Война с Вавилонией и захват Заречья
После смерти Навуходоносора II в 562 г. в Вавилонии начался политический кризис, который был порожден конфликтом между двумя этническими группами населения, а именно между халдеями и арамеями, задолго до этого наводнившими Месопотамию,а также противоречиями между жреческой и военной партиями. Жречество стало активно вмешиваться в политику, устраняя неугодных царей. В течение всего нескольких лет сменились три царя, пока в мае 556 г. власть не захватил 65-летний Набонид. Его личность еще в древности привлекала много внимания, и до сих пор в научной литературе продолжаются споры относительно мотивов политической деятельности этого царя.
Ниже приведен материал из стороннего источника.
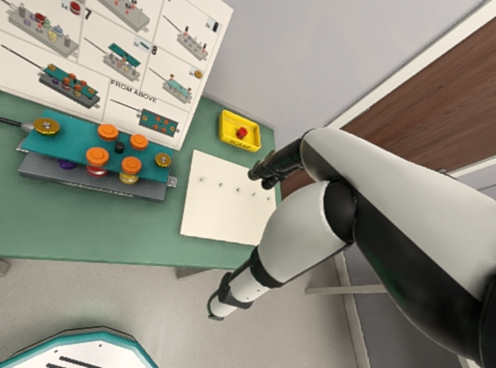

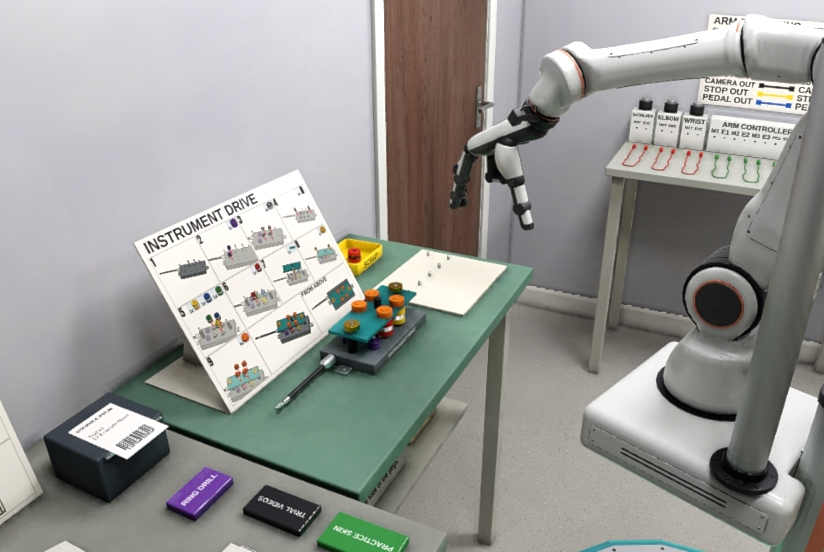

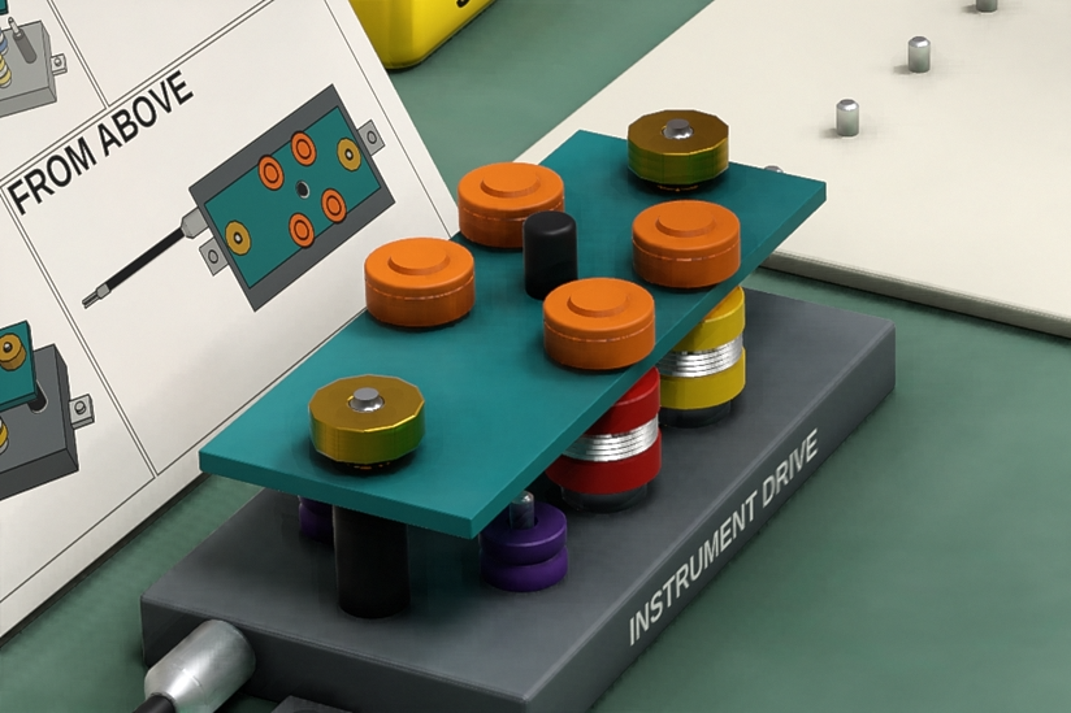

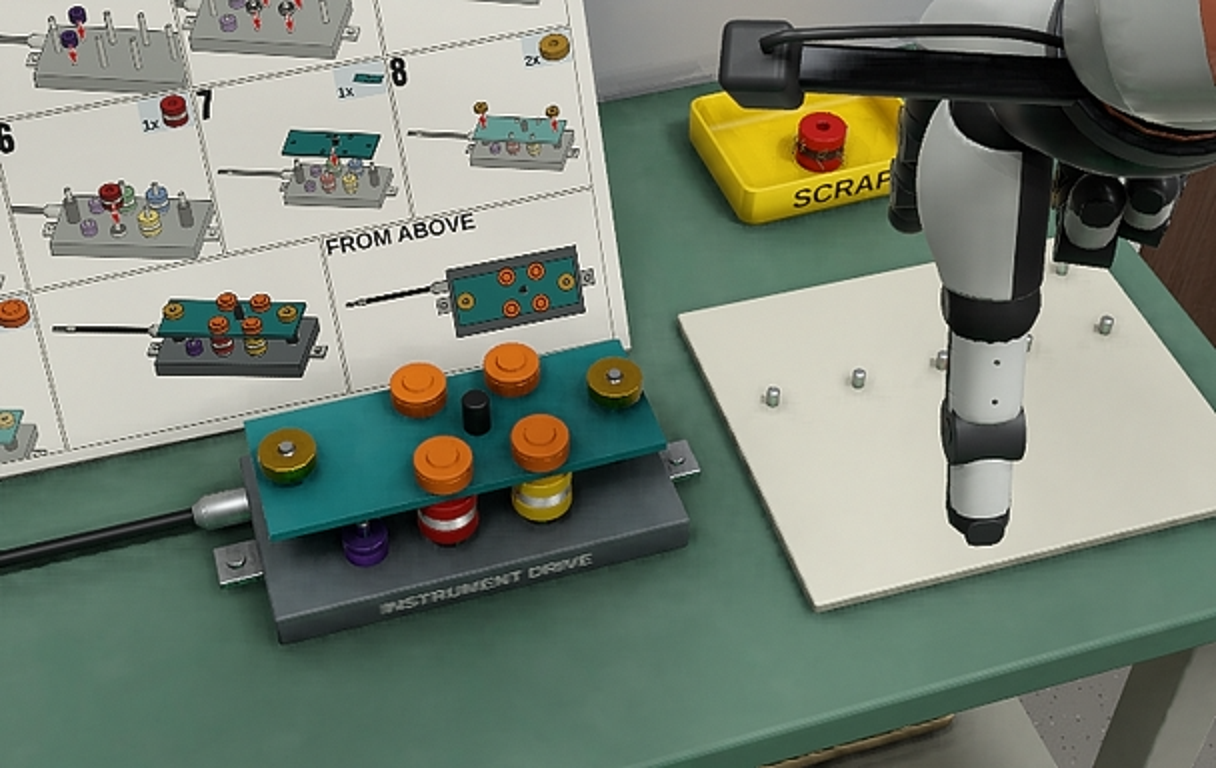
Но его биография плохо известна, и нелегко отделить историческую правду о нем от легенд.
Отец Набонида Набу-балатсу-икби, который в текстах назван «князем» и «наместником», по всей вероятности, был вождем одного из арамейских племен, осевших в Вавилонии [261, с. 150 и сл.]. Большим влиянием на Набонида пользовалась его мать Адда-гуппи, которая, по мнению многих ученых, была жрицей в храме бога Сина в Харране, а после захвата этого города мидийцами бежала со своим сыном в Вавилон. Однако в источниках нет ясных указаний на это; возможно, что она с самого начала жила в Вавилоне и не была жрицей Сина, а лишь поклонялась ему [338, с. 236]. Во всяком случае, можно уверенно полагать, что в отличие от других нововавилонских царей Набонид был не халдеем, а представителем арамейских племен, осевших в Северной Месопотамии. В одном тексте 597 г. [NbK, 70] упоминается некий Набонид, занимавший должность градоначальника. Высказывалось предположение, что это был будущий царь и что он был женат на дочери Навуходоносора II [145, с. 31].
Во всяком случае, по собственным словам Набонида, он стал правителем не как наследник престола, а исключительно по воле и желанию богов, которые призвали его управлять страной [Н 2, I, 7—11].